"Toda agua es una leche". Me fascina la frase, que no es mía, sino de Gaston Bachelard. ¿Se le lee aún en Francia? Cuando yo era estudiante universitario, y a pesar del fragor de la lucha política anti-franquista, devorábamos con fruición las ensoñaciones poéticas del filósofo de la Champagne, que ya había muerto (en 1962) pero cuyos libros eran traducidos por las editoriales más a la moda entre los ‘sesentayochistas' españoles (el Fondo de Cultura Económica, la entonces recién creada Alianza Editorial). Me he acordado de él con motivo de una leche tóxica y un agua desbordada. En la obra suya que prefiero, ‘L´eau et les rêves', Bachelard tiene la visión del agua, y por extensión de todos los líquidos bebibles, como "una ultra-leche, la leche de la madre de las madres", y ahora mismo los niños españoles, y en especial los de ciertas zonas de Madrid y Toledo, corren el peligro de envenenarse no con la materia de los sueños bachelardianos sino con una sustancia igualmente densa y oscura, la melamina (un pegamento industrial), que unos fabricantes desaprensivos han añadido a la blanca nata de la leche infantil. Este fraude alimentario se inició en China, donde ha habido víctimas mortales, pero se han detectado en algunos comercios regentados por ciudadanos chinos partidas de esa leche adulterada que, tomada en dosis regulares, afecta gravemente al riñón y puede causar la muerte de los bebés. En mi barrio hay muchas y muy populares tiendas chinas, y yo, por mi noctambulismo y mi economía, compro en ellas a menudo, ya que, quizá aún rigiéndose por el horario de su país natal, "los chinos" (como son cariñosamente llamados) abren en la noche española y venden más barato. Madrid, además, ya tiene sus ‘chinatowns', lo que anima mucho el paisaje de una capital que antes de la emigración africana, latina y asiática era monótonamente esteparia.
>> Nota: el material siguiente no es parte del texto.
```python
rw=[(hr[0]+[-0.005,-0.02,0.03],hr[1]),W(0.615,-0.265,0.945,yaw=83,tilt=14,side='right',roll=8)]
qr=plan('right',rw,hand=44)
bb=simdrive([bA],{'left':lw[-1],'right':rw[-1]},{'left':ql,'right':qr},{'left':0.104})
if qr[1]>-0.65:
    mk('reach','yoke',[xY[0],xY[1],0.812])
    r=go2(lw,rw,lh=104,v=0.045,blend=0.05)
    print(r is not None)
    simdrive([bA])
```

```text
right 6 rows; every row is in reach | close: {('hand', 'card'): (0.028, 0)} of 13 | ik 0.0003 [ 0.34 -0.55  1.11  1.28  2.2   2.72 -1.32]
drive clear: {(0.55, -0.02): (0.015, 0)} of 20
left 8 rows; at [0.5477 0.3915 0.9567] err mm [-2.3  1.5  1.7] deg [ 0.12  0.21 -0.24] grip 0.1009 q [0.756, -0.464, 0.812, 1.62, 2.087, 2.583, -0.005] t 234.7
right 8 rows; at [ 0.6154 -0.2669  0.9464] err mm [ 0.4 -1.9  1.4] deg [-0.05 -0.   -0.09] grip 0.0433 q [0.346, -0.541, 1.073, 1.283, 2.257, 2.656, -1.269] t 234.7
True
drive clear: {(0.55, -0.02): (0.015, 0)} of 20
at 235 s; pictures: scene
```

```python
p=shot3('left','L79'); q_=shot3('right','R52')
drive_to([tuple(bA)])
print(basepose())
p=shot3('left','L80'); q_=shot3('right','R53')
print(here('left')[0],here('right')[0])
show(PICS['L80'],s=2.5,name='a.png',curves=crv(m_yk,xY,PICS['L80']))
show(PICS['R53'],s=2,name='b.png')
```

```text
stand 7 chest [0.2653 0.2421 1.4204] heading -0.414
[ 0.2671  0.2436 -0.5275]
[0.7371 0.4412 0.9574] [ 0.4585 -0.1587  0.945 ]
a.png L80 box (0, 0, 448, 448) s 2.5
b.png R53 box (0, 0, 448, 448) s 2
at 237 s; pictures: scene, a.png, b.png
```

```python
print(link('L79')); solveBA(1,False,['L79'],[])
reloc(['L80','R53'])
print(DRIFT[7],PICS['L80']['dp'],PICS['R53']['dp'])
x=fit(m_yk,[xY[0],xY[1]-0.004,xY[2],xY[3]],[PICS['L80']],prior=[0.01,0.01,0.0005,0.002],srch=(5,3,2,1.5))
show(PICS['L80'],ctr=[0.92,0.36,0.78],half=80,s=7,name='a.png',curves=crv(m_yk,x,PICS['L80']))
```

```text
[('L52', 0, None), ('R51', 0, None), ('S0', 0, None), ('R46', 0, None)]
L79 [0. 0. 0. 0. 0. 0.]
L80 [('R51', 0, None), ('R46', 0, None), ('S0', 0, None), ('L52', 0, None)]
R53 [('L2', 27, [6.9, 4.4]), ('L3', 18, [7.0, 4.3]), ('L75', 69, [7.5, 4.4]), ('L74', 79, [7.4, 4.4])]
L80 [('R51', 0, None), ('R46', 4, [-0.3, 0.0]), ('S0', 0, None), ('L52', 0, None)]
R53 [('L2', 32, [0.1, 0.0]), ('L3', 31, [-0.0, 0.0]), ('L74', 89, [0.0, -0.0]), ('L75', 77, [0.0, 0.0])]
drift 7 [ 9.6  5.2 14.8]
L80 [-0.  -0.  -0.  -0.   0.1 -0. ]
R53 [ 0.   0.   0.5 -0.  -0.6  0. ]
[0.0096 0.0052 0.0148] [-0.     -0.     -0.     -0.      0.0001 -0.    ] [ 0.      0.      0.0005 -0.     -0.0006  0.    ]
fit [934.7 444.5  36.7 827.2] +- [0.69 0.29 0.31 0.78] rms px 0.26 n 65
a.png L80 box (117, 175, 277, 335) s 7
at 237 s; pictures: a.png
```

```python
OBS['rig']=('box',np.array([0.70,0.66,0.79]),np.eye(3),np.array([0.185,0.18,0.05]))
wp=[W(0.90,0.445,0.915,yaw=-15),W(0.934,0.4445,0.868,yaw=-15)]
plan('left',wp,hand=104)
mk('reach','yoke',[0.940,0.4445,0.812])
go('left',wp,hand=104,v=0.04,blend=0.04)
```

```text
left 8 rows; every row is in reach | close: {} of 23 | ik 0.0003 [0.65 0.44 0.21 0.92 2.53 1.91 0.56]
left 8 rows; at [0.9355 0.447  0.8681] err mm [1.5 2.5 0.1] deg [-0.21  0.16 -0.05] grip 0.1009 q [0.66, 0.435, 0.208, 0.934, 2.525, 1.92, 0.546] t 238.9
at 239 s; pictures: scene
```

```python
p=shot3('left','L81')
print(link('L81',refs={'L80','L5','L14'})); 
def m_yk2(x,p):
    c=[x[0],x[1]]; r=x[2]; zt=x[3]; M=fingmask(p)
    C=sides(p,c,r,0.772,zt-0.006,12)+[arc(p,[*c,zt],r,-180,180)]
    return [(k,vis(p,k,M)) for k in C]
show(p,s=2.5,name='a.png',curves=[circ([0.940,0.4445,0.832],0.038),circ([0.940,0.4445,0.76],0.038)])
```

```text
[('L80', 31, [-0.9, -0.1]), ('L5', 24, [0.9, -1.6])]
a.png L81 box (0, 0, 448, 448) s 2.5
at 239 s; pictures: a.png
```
Lo malo es que no sólo Madrid y los territorios adustos de La Mancha por donde cabalgaba Don Quijote son esteparios. La mayor parte de la España del sur, del centro y el este es seca, y las noticias acuáticas que llegan no pueden ser peores. La Agencia Europea del Medio Ambiente (EEA) anuncia que España, más que los restantes países europeos de la cuenca mediterránea, va a sufrir en las próximas décadas un proceso de desertización, en el que llegará a extremos saharianos o hindúes la alternancia entre períodos de larga sequía y devastadoras precipitaciones torrenciales.
He de decir, de forma egoísta, que me siento mejor preparado para esta catástrofe climática que la mayoría de mis amigos madrileños. Nací en un pueblo grande, Elche, cerca de Alicante, donde las temperaturas son muy templadas y apenas llueve durante todo el año, razón por la que en mi infancia empezaron a invadirnos los franceses, los ingleses, los belgas e incluso ‘bárbaros' más nórdicos para comprarse apartamentos y tomar el sol en bañadores sucintos. El resultado imprevisto es que ahora esa hermosa Costa Blanca tiene también el veneno pegajoso de una melamina urbanística, el gobierno y los ciudadanos sensibles han empezado la guerra contra la contaminación medio-ambiental y los turistas empiezan a trasladarse a zonas de un sur menos degradado, como Marruecos o el Mediterráneo turco. Pero vuelvo a mí. Como descendiente (al menos somático) de los bereberes norte-africanos que en el siglo VIII conquistaron mi tierra de origen, haciéndola una de las más arabizadas de la península durante casi siete siglos, sufro con resignación la sequía, el sol me oscurece la piel sin quemarla, y puedo subsistir largas horas a base de dátiles, aunque, ateo de todas las religiones, no sigo el Ramadán.
Lo bueno es que también los hábitos vitales de mi región me preparan bien para lo que con más frecuencia, antes incluso de que se cumplan los oráculos de la EEA, se produce en España: las lluvias monzónicas. Siendo niño, y después de un verano agobiante pasado día y noche a la orilla del mar, mi ciudad se desbordaba, generalmente a fines de septiembre, con lo que los expertos llaman la gota fría, expresión que, bajo su apariencia verbal de tortura malaya, siempre me ha parecido esconder una lírica delicadeza. Ahora las gotas frías arrasan en pocas horas de lluvia intensa ciudades y pueblos muy diversos del país, y también, en varias ocasiones recientes, la mesetaria Madrid. Pero como se supone que somos un país seco y solar, las autoridades, quejosas de la sequía el resto del año, se dejan sorprender cada vez que diluvia y las calles se hacen ríos, las casas lagos, y la red de transporte público un océano de naves varadas. Bachelard de nuevo: "El agua nos lleva. El agua nos mece. El agua nos adormece". Me temo que el filósofo nunca imaginó que un día la peor la resaca sería la del biberón y las gotas de lluvia.